Businessman, author (The Art of the Deal), presidential candidate and television personality Donald Trump’s current status on top of the Republican presidential field of candidates is chiefly another ominous sign that the country is in deep, serious trouble. The nation is in a downward spiral, as I wrote here, and the presidency is a crucial mechanism for pulling out of the dive. The campaign must be serious, deadly serious, because America is in dire straits.
Trump exploits this fact. He knew when he entered the race that this is true—he’s not unintelligent—and to whatever extent he holds principles, he wants to help solve America’s problems and thinks he can. This is his right as an American and I think he makes a partially good point about illegal immigration, tragically underscored by the recent murder of an innocent American by an illegal alien granted sanctuary in San Francisco.
I also think he’s right to question whether Senator John McCain is a war hero. George Washington is a war hero. Sergeant York is a war hero. Audie Murphy is a war hero. Generals Sherman, Grant, Patton and especially MacArthur are war heroes and, as far as I’m concerned, the passengers on United Flight 93 are war heroes. It is true that John McCain was captured and tortured by the enemy, but if John McCain is a war hero, it is to a much lesser degree than these other men. Sen. McCain, the 2008 Republican presidential nominee, is an elder statesman and leader and it is legitimate to question his leadership.
But what makes a war hero or an illegal immigrant is not as urgent and pressing as the assault on individual rights, America’s precarious welfare statist economy and the fact that the U.S. has a disaster in Iraq and is losing the war with states that sponsor terrorism motivated by Islam, such as Iran. Trump has no serious, tenable positions on the most critical issues of this dark moment in history. To the extent his positions, sense of purpose and reliability are known, he is mixed, anti-capitalist, unserious and unsteady or shaky, the opposite qualities needed for a good or even decent president at this pivotal point. As trader Jonathan Hoenig argues on his blog (read the post here), Trump advocates protectionism and redistribution of wealth; posing as a capitalist, he is a fraud.

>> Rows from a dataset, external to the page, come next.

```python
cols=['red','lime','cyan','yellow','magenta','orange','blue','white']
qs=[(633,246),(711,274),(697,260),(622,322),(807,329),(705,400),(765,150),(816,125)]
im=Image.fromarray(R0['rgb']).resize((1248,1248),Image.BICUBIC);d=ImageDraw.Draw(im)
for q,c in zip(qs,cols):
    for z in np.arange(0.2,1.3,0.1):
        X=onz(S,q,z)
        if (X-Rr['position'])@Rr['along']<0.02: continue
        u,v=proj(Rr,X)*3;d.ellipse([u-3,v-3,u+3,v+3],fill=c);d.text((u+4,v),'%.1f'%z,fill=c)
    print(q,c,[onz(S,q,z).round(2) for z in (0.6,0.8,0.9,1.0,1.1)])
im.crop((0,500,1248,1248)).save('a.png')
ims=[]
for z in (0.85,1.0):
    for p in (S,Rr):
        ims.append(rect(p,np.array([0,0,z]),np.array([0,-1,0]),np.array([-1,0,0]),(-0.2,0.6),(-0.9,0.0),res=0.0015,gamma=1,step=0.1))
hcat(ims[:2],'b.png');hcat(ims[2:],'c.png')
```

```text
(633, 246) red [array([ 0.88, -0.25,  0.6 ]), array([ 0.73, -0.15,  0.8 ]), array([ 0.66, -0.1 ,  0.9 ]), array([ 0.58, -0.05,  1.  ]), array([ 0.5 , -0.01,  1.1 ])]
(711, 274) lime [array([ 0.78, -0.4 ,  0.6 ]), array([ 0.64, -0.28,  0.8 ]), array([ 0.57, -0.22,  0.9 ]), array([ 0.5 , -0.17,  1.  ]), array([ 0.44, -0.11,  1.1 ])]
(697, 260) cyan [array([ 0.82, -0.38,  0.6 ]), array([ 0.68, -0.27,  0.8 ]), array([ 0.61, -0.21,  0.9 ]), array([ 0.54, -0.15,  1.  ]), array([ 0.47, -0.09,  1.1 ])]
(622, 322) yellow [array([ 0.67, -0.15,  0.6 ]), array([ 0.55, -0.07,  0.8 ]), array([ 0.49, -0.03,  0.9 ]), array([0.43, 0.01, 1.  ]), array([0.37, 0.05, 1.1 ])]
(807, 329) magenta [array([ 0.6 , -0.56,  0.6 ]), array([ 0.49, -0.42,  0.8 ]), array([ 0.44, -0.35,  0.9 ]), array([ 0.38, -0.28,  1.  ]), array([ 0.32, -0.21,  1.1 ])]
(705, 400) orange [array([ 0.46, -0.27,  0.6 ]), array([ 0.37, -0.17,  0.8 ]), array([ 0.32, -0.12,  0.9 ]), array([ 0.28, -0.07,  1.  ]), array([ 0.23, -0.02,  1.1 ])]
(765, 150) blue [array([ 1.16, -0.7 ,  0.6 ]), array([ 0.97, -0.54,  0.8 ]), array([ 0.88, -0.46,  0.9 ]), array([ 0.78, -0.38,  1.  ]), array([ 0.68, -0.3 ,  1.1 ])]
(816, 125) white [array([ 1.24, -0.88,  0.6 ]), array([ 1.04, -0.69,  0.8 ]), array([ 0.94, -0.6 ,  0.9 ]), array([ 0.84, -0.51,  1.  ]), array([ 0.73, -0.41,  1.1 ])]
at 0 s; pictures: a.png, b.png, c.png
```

America must have a serious and urgent debate of ideas during the 2016 election. Trump offers and brings nothing essential to the arena and should be dismissed as the clown or carnival barker many have said he is. That he’s right from time to time about certain isolated issues—and that this occasional correctness and brash willingness to speak his mind garners fans, attention and prospective voters—underscores the total and utter political-philosophical bankruptcy of the Republican Party, which was founded on the principle of abolishing slavery and has slithered into the party of submission to slavery by default ever since. Until and unless a serious candidate of ideas, or at least one who is not as hostile to man’s rights, emerges, the anti-intellectual Trump is a sideshow whose spotlight shows how corrupt, cynical and insane American politics has become.